Desde mi córner

Luis Carlos Peris

lcperis@diariodesevilla.es

Uno de los derbis más equilibrados

El acierto del Sevilla en ataque decidió ante un Betis que anda a la greña con el gol propio

Posiblemente si en vez de Jesé el punta del Betis hubiese sido un mediano goleador estaríamos hablando de otra cosa, pero la realidad es que el Sevilla se hizo con el derbi sin deberle nada a nadie. Por intensidad y fe en lo que se hace puede ser considerado el equipo blanco como justo ganador, pero, sobre todo, por su dinamita arriba, por cómo aprovechó casi todas las oportunidades que generó ante la feble defensa bética.

Sin explicarse uno bien a qué juega Emerson, en la tropa de Setién hubo anoche dos futbolistas en noche negra. Uno fue Mandi al generar con dos pérdidas de balón incomprensibles las jugadas que luego enjaretó el Sevilla para sus dos primeros goles. El otro fue Jesé, que combinó no ver más allá de su nariz en aquel balón que le regaló Vaclik con un recital de desaciertos, mayormente en sendos mano a mano con el guardameta sevillista. Por esas dos vías cayó el Betis.

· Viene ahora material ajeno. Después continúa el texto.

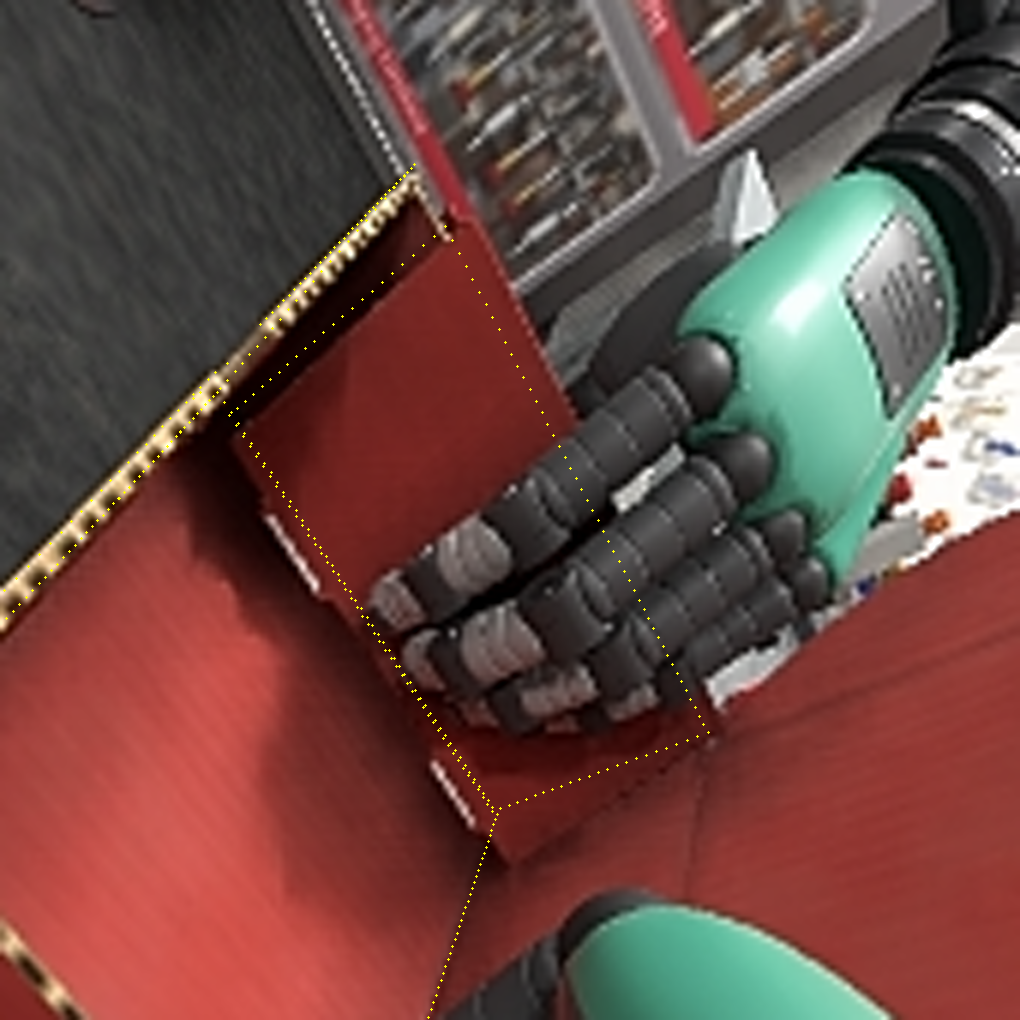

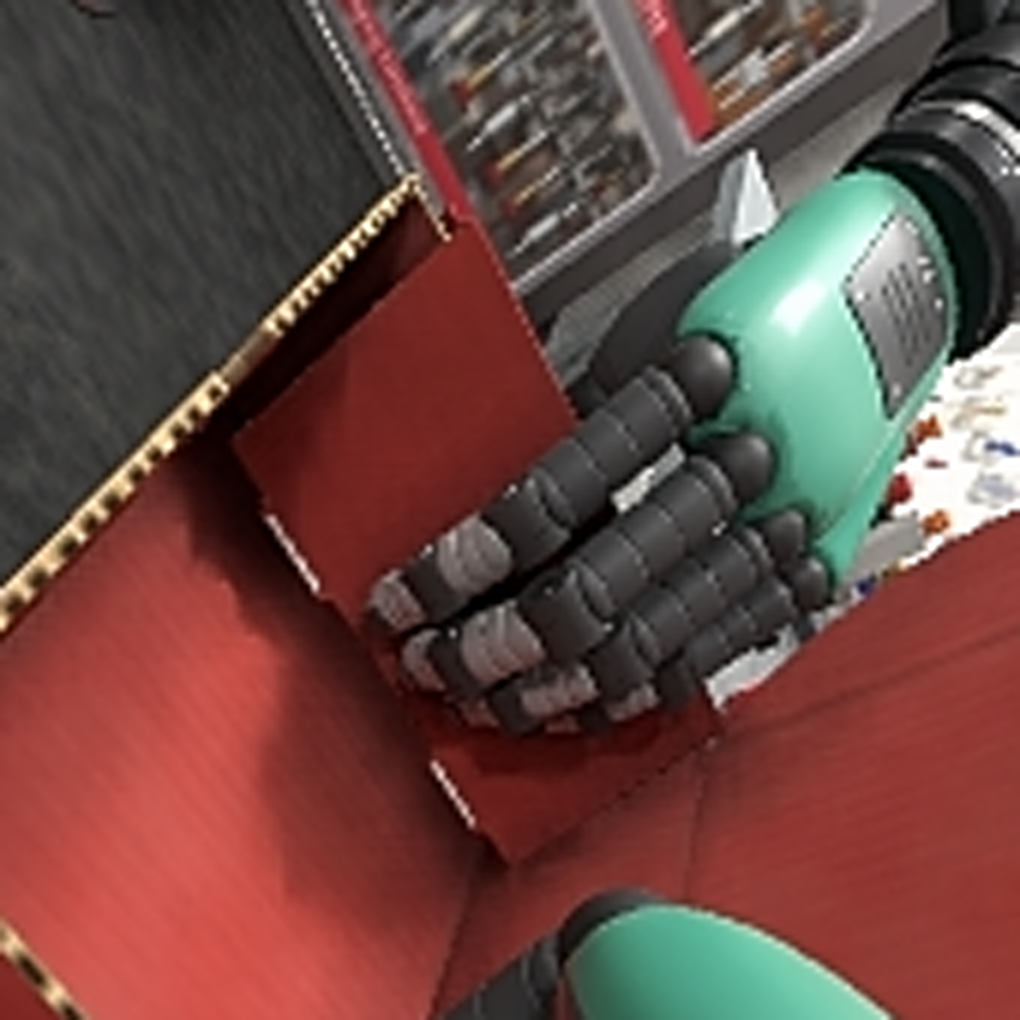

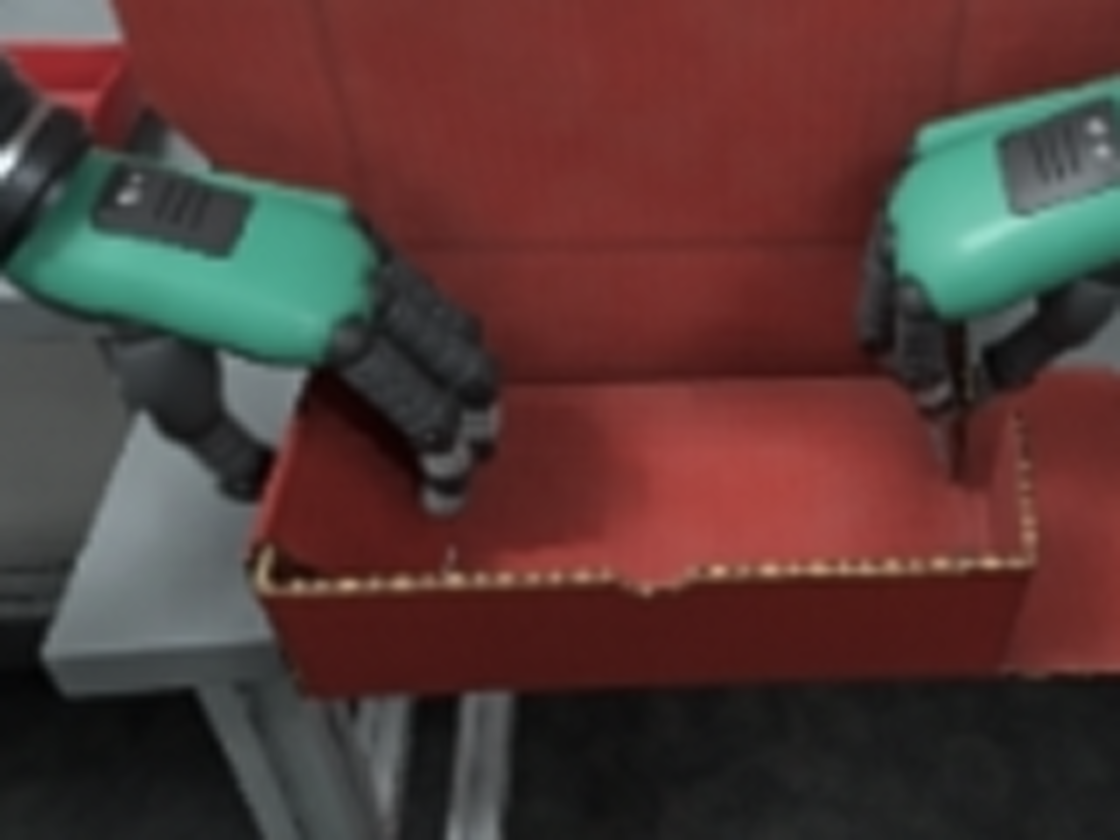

¿Quiere decirse con esto que el Sevilla se encontró con el derbi? No es eso, pues con su juego directo, el Sevilla superó al rival en muchas fases del partido. No generó apenas ocasiones, pero con aprovechar las pocas de que dispuso le fue suficiente para irse a la cama henchido de gozo. También es un mérito aprovecharse de esos trenes tan baratos como suelen pasar por el área bética. La dinamita que tiene arriba le fue suficiente para acabar guardando la ropa pidiendo a gritos la hora.

He visto todos los derbis de la era moderna y puedo decir a boca llena que el derbi de anoche está entre los más equilibrados y mejor jugados de cuantos sucedieron. Sobre todo, fue equilibrado gracias a un Sevilla más intenso y un Betis con esas lagunas crónicas que van a privarle de repetir la faena del curso anterior. El Sevilla ve cómo ni la Champions es utópica y el Betis se da de lleno con la cruda realidad de que enero fue un mes en el que se perdieron demasiadas cosas.